Volatile disinfection byproducts in indoor aquatic facilities
Researchers have identified at least 11 volatile disinfection byproducts common to chlorinated pools (see Table 1). These include inorganic chloramines, like trichloramine, along with several trihalomethanes, several halogenated nitriles, and at least one organic chloramine compound. The volatile compounds form when free chlorine reacts with certain precursor compounds in the water—mainly urea, uric acid, creatinine, and amino acids (mostly associated with sweat and urine).
Table 1
| Type | Compound |
| Inorganic Chloramines | NCl3, NHCl2, NH2Cl |
| Organic Chloramines | CH3NCl2 |
| Halonitriles | CNCl, CNBr, CNCHCl2 |
| THMs | CHCl3, CHBrCl2, CHBr2Cl, CHBr3 |
Volatile disinfection byproducts become most harmful to respiratory health when they transfer from liquid to gas form. There are multiple factors that increase the potential for this transfer to occur. One is the water quality, or the concentration of the volatile disinfection byproducts in the water. As the concentration builds up in the water, so does the potential for the transfer of the compounds from a liquid to a gas phase.
Mixing of water and air in an indoor aquatic facility also increases the transfer of volatile compounds to the air. The mixing processes are affected by several aspects of pool operations, including:
- the water circulation system;
- the number of swimmers in the pool at any given time that provide mechanical mixing of the water and the air;
- the presence of water or spray features that accomplish effective mixing of water and air; and
- the characteristics of the air handling system.
Swimmers and water or spray features are more effective than routine water circulation at transferring compounds from liquid to gas phase. This is one of the reasons why the concentration of volatile compounds in the air is often higher right after an increase in the number of swimmers.
Health symptoms associated with volatile disinfection byproducts
Breathing in volatile compounds can lead to a variety of health issues—not only for swimmers, but also for spectators, or those working at the facility. These may include:
- respiratory symptoms such as nasal irritation, coughing, and wheezing;
- shortness of breath and chest tightness;
- sore throat;
- asthma attacks;
- red, stinging eyes; and
- skin irritation and rashes.
These health issues can be particularly harmful to children, people with existing respiratory illnesses, or others who are immunocompromised, with resulting visits to emergency rooms and intensive care units.

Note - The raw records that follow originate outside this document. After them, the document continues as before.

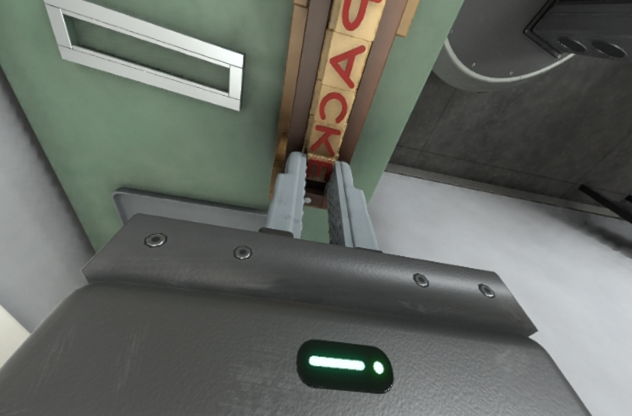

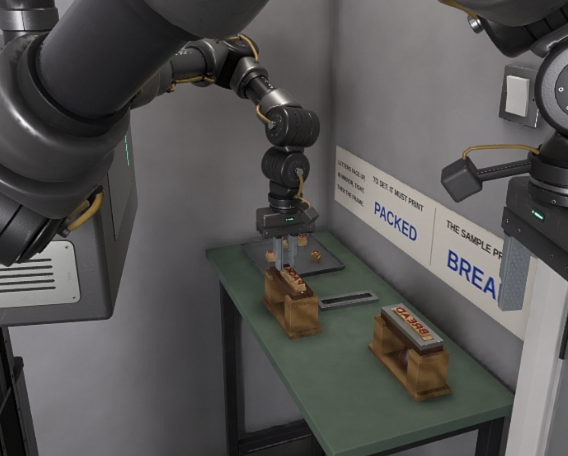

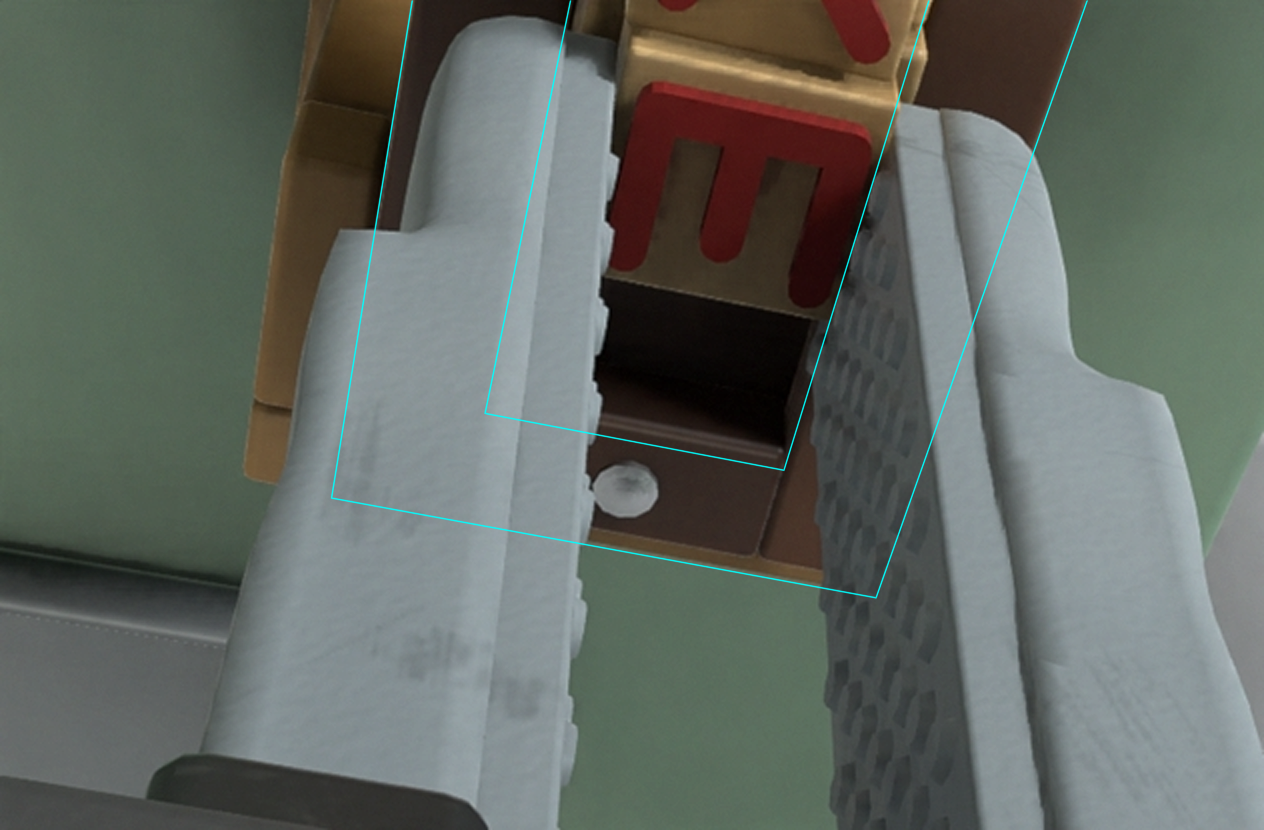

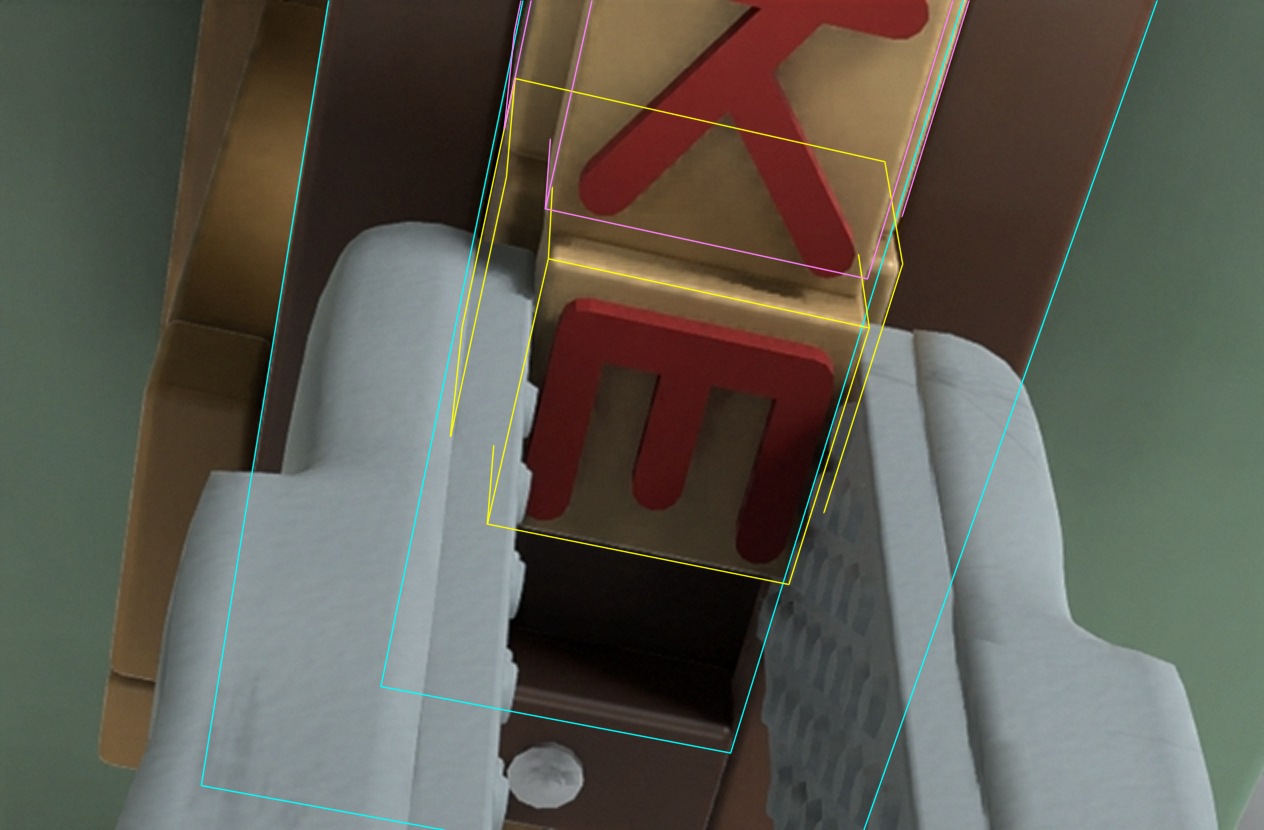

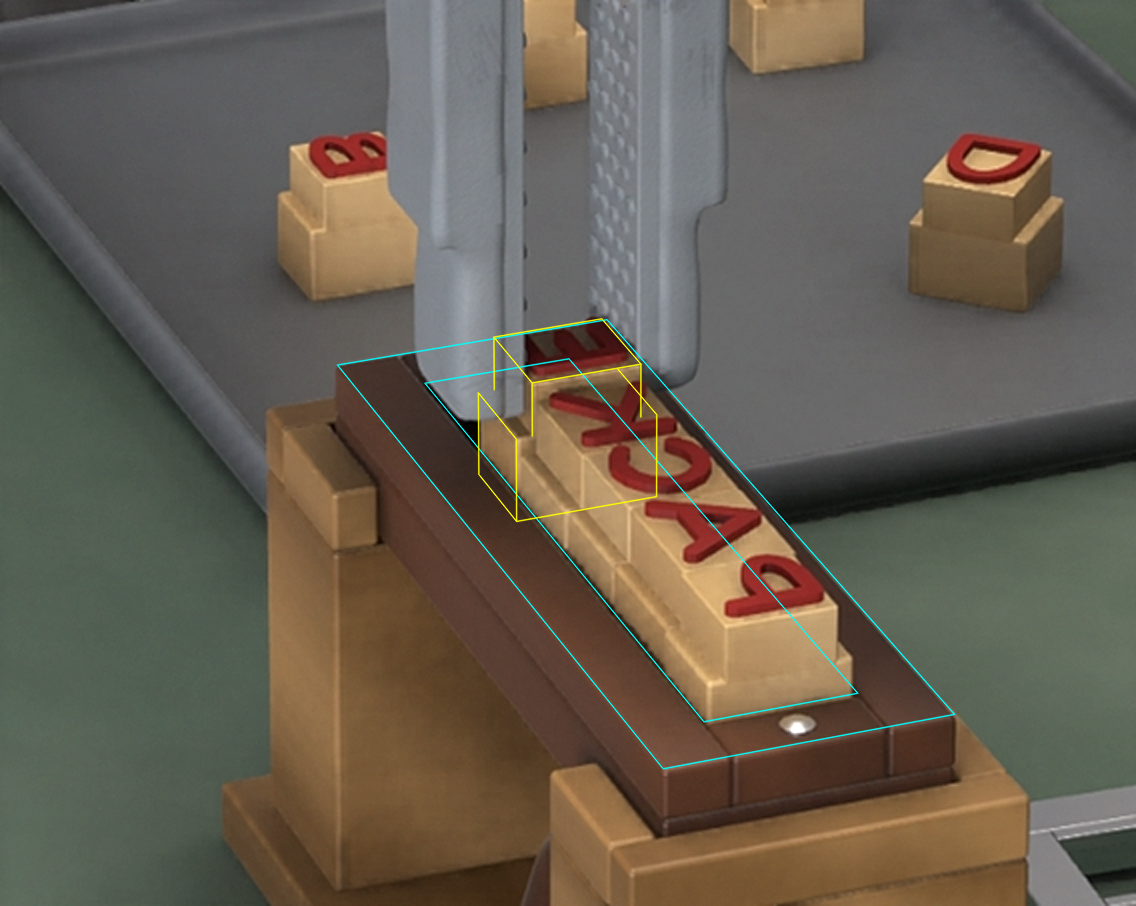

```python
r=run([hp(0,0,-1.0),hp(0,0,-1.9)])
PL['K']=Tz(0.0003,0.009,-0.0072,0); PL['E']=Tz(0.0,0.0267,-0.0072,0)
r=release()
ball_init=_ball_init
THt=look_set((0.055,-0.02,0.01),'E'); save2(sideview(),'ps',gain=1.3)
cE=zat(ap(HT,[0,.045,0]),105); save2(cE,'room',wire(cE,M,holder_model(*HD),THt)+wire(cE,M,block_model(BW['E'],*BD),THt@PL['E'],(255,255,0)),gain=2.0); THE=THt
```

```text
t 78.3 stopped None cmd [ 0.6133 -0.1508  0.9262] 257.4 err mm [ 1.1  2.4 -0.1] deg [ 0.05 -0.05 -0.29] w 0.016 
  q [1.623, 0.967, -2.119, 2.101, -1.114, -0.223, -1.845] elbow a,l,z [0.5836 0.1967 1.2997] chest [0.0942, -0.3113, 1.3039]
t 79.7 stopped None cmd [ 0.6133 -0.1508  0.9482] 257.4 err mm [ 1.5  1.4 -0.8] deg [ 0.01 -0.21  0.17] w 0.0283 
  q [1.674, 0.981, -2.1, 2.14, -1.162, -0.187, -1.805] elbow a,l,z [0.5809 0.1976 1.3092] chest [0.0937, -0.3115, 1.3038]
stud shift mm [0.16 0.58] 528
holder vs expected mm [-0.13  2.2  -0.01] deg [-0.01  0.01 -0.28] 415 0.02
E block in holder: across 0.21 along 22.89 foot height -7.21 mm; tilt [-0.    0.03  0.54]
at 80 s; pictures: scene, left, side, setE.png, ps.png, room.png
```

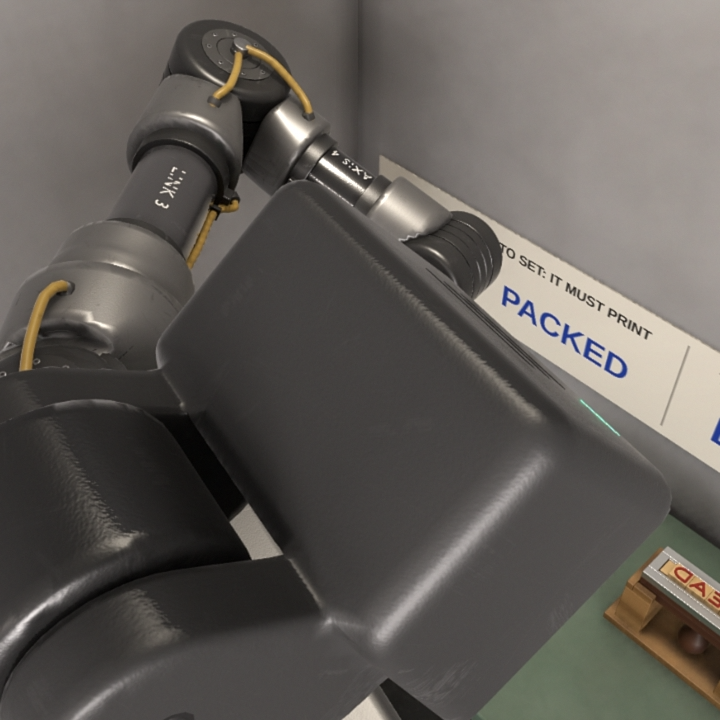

The design and operation of indoor pool water treatment and air handling systems should provide a healthy and safe environment for the swimmers, workers, and spectators. However, existing design and operational criteria are not keeping up with current use, activities, aquatic features, and building construction requirements to provide this healthy environment. More research is needed to determine how to best prevent these types of adverse health events from occurring at indoor aquatic facilities.
The study: Monitoring and control of gas-phase trichloramine in indoor pool facilities
The Council for the Model Aquatic Health Code (CMAHC) has partnered with Purdue University and Michigan State University to conduct a study that will identify operating conditions for indoor pools that will help prevent the buildup of volatile compounds in the air and lead to air quality measurements known to be safe for swimmers and patrons. CMAHC’s indoor aquatic facility ventilation design and air quality ad hoc committee, comprised of leaders in the public health and the aquatic industry, saw a widening gap between existing ventilation standards in indoor aquatic facilities and growing aquatic needs. The committee is working with Ernest R. Blatchley III, Lee A. Rieth, professor in environmental engineering at Purdue University and principal investigator of the study, to collect data that will illustrate relationships between the operational features of indoor pool facilities and air quality.
Specifically, the study will focus on identifying design and operational characteristics that will allow indoor pools to stay at or below the safe concentrations of trichloramine in the air. The physical and chemical characteristics of trichloramine dictate it will behave similarly to other volatile compounds in indoor aquatic facilities. Therefore, it is likely the conditions that lead to effective control of trichloramine will also effectively control other volatile compounds.